Of course, when politicians gossip unguardedly to journalists, they only have themselves to blame if rabbits run and end up eating the crops that the gossips had meant to protect. I recently read John Hutton, James Purnell and Caroline Flint named among those who were plotting against Gordon Brown. Such reports reflect badly on the named from any point of view. If they are known plotters, the plotting is not subtle. If the claim is false, they should issue a statement refuting it – they should probably do that whether it is true or false. If they are briefing journalists unattributably, it will serve them right if the upshot is not part of the plan.

Were I Gordon Brown, I should revert to the tried and tested gambit of divide and rule. Sack Hutton: there are no votes in him. Hope he makes common cause on the back benches with Charles Clarke because the pair can easily be nullified by being characterised as Laurel and Hardy. Move Purnell sideways. His presence in the cabinet at all is a mystery to me.

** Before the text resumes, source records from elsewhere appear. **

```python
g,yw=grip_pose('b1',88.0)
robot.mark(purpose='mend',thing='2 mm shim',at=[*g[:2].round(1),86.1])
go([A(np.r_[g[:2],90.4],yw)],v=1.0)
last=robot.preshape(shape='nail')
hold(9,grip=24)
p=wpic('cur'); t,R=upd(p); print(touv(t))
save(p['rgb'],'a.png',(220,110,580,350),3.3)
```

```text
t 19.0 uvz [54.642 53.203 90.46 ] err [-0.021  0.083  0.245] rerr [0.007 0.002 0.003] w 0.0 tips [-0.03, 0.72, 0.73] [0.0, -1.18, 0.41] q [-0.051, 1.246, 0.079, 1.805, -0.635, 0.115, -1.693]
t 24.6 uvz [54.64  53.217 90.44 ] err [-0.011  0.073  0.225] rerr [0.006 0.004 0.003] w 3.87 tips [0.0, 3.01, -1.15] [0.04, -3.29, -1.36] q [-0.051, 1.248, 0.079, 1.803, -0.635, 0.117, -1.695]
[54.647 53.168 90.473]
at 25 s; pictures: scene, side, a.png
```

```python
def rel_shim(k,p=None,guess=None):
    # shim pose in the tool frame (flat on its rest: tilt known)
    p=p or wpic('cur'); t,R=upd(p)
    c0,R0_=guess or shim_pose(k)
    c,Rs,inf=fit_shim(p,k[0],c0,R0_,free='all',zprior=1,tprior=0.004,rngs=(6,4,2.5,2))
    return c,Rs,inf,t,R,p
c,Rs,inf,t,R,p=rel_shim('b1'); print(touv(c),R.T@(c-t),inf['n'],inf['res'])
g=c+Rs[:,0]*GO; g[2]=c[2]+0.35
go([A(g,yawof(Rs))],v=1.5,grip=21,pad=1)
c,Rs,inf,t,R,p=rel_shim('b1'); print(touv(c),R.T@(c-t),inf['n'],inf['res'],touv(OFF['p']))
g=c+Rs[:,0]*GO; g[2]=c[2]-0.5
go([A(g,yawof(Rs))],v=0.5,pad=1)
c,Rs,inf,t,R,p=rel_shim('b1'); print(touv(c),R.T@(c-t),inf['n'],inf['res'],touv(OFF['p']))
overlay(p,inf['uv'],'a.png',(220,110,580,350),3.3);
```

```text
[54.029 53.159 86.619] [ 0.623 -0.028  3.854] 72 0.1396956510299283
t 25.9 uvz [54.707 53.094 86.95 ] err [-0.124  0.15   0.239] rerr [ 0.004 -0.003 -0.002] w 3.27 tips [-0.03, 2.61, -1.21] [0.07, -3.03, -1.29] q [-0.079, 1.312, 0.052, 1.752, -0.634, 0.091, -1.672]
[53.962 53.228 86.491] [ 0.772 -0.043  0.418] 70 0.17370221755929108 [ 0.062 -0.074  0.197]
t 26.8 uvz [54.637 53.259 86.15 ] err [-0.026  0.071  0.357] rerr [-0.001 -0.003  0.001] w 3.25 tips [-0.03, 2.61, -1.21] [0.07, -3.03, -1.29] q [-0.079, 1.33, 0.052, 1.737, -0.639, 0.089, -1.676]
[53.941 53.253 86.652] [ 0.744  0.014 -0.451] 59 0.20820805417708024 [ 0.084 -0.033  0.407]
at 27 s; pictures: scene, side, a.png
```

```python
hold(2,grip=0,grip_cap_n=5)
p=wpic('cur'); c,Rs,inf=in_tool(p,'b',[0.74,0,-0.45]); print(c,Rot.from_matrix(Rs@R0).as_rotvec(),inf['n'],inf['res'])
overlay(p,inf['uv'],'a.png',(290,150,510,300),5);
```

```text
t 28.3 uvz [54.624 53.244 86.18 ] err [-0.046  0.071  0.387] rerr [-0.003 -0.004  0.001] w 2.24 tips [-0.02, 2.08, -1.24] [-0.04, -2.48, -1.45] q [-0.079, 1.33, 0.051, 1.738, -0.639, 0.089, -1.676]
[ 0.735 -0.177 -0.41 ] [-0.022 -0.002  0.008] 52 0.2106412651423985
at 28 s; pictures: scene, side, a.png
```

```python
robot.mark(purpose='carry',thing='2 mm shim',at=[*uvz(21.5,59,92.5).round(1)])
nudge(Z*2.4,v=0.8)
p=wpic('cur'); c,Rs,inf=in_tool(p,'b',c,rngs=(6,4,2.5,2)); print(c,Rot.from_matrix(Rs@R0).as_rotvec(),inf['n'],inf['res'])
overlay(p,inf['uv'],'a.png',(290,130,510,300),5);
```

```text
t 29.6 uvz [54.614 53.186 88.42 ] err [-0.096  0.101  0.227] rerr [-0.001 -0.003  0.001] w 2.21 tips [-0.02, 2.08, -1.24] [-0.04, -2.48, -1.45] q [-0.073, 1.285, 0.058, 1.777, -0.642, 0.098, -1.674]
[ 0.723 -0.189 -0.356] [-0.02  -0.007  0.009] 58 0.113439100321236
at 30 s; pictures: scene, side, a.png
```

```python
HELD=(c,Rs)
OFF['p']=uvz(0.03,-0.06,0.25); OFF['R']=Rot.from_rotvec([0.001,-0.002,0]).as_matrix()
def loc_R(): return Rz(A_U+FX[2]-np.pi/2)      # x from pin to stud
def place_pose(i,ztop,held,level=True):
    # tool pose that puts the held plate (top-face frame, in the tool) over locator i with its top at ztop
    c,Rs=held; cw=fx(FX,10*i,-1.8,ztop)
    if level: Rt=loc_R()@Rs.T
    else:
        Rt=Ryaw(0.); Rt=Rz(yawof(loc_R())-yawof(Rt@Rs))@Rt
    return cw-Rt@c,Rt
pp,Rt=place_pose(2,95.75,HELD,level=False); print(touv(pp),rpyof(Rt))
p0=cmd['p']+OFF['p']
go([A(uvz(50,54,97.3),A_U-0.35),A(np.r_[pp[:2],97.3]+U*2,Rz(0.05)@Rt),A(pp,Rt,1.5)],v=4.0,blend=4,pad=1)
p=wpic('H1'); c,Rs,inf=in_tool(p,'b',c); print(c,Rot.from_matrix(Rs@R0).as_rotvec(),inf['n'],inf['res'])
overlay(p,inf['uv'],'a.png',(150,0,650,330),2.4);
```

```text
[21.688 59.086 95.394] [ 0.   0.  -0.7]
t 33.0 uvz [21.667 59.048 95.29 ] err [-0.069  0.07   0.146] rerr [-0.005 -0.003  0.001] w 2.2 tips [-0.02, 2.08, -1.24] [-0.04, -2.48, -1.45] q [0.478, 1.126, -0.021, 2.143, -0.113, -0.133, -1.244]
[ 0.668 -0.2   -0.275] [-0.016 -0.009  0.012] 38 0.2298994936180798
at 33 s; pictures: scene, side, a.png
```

He shares with the Lib Dem leader Nick Clegg the pasty look of someone who spends too long in front of his computer. I wouldn’t trust him with a boiled sweet. Send him to Northern Ireland. Evidently (and bewilderingly) Brown admires and wants to promote the current Northern Ireland Secretary, the millionaire Tory turncoat Shaun Woodward. The pair could swap jobs. Promote Flint to the cabinet. She already attends it often as Minister of State for Housing and Planning. She has form in education and health and she combined American literature and film studies as a student. It’s too soon to shift Andy Burnham from Culture but she could have the portfolio of John Denham – Innovation, Universities and Skills – and the admirable Denham could take the Transport brief. What’s she gonna do? Say “no thanks, I’d rather disappear into obscurity on the back benches”? In the end, most of these politicians are realists.